Yuan Wei, Yan Jiaqin, Liu Hongtao, Li Ling, Wu BoWen, Guo Can, Zhang Mingzhi
Department of Oncology, The First Affiliated Hospital of Zhengzhou University, Zhengzhou, China.
The Academy of Medical Sciences, Zhengzhou University, Zhengzhou, China.
Pathol Oncol Res. 2021 Apr 1;27:589662. doi: 10.3389/pore.2021.589662. eCollection 2021.

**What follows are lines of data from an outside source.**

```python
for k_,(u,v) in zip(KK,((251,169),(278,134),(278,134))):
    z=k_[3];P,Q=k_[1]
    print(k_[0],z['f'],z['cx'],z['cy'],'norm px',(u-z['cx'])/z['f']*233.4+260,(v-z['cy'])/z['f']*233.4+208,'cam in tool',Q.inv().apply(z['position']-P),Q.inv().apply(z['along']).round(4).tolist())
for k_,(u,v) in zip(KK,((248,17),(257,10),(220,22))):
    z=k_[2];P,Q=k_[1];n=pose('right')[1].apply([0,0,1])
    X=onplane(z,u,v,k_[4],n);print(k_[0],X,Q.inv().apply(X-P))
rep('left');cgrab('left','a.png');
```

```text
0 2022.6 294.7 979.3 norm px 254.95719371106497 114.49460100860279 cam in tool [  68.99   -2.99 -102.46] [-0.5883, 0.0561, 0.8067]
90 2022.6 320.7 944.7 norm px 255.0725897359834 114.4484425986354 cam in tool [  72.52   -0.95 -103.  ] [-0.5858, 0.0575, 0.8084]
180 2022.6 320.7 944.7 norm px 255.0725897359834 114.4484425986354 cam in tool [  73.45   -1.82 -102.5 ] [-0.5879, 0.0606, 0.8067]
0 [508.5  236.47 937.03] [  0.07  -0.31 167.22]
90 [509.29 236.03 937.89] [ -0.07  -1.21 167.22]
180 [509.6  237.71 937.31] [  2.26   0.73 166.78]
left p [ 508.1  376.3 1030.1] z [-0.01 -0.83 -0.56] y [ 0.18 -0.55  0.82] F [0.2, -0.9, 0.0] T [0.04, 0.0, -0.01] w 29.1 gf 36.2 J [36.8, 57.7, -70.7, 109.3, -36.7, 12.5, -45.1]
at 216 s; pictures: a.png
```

Esophageal cancer (ESCA) is a commonly occurring cancer worldwide with poor survival and limited therapeutic options. Due to the lack of biomarkers that facilitate early detection, its treatment remains a great challenge. This study aims at identifying the tumor microenvironment (TME)-related genes, which might affect prognosis and accelerate clinical treatment for ESCA patients. We integrated the expression profiles from ESCA patients in The Cancer Genome Atlas. Then, we determined the stromal and immune scores of each sample using the R package. The Gene Expression Omnibus database was used to validate the expression profile of the key genes. Tumor mutational burden showed a significant difference between the groups of ESCA patients with high and low ESTIMATE scores. We identified 859 intersection genes among patients with different immune and stromal scores. Moreover, gene ontology analysis demonstrated that these 859 intersection genes were closely related to adaptive immune response and regulation of lymphocyte activation. Kyoto Encyclopedia of Genes and Genomes showed the enrichment of cytokine-cytokine receptor interaction and chemokine signaling pathway in the TME. Furthermore, the protein-protein interaction network consisted of 175 nodes. We selected 35 hub genes, including ITGAM, CXCL10, CCR2, CCR5, and CCR1. Of these, 23 intersection genes predicted the overall survival rate. C1QA and FCER1G correlated with overall survival of the ESCA patients in the two databases. We identified a set of stromal and immune score-related prognostic differentially expressed genes that could influence the complexity of the TME. C1QA and FCER1G were identified and validated with respect to their role in the progression of ESCA.
食管癌(ESCA)是全球常见的癌症,生存率低且治疗选择有限。由于缺乏有助于早期检测的生物标志物,其治疗仍然是一个巨大的挑战。本研究旨在识别可能影响食管癌患者预后并加速临床治疗的肿瘤微环境(TME)相关基因。我们整合了癌症基因组图谱中食管癌患者的表达谱。然后,我们使用R包确定每个样本的基质和免疫评分。利用基因表达综合数据库验证关键基因的表达谱。肿瘤突变负担在高ESTIMATE评分和低ESTIMATE评分的食管癌患者组之间存在显著差异。我们在具有不同免疫和基质评分的患者中鉴定出859个交集基因。此外,基因本体分析表明,这859个交集基因与适应性免疫反应和淋巴细胞激活调节密切相关。京都基因与基因组百科全书显示TME中细胞因子-细胞因子受体相互作用和趋化因子信号通路的富集。此外,蛋白质-蛋白质相互作用网络由175个节点组成。我们选择了35个枢纽基因,包括整合素αM(ITGAM)、趋化因子CXCL10、趋化因子受体2(CCR2)、趋化因子受体5(CCR5)和趋化因子受体1(CCR1)。其中,23个交集基因可预测总生存率。补体C1q亚基A(C1QA)和高亲和力IgE受体γ链(FCER1G)在两个数据库中均与食管癌患者的总生存率相关。我们鉴定出一组与基质和免疫评分相关的预后差异表达基因,它们可能影响TME的复杂性。鉴定并验证了C1QA和FCER1G在食管癌进展中的作用。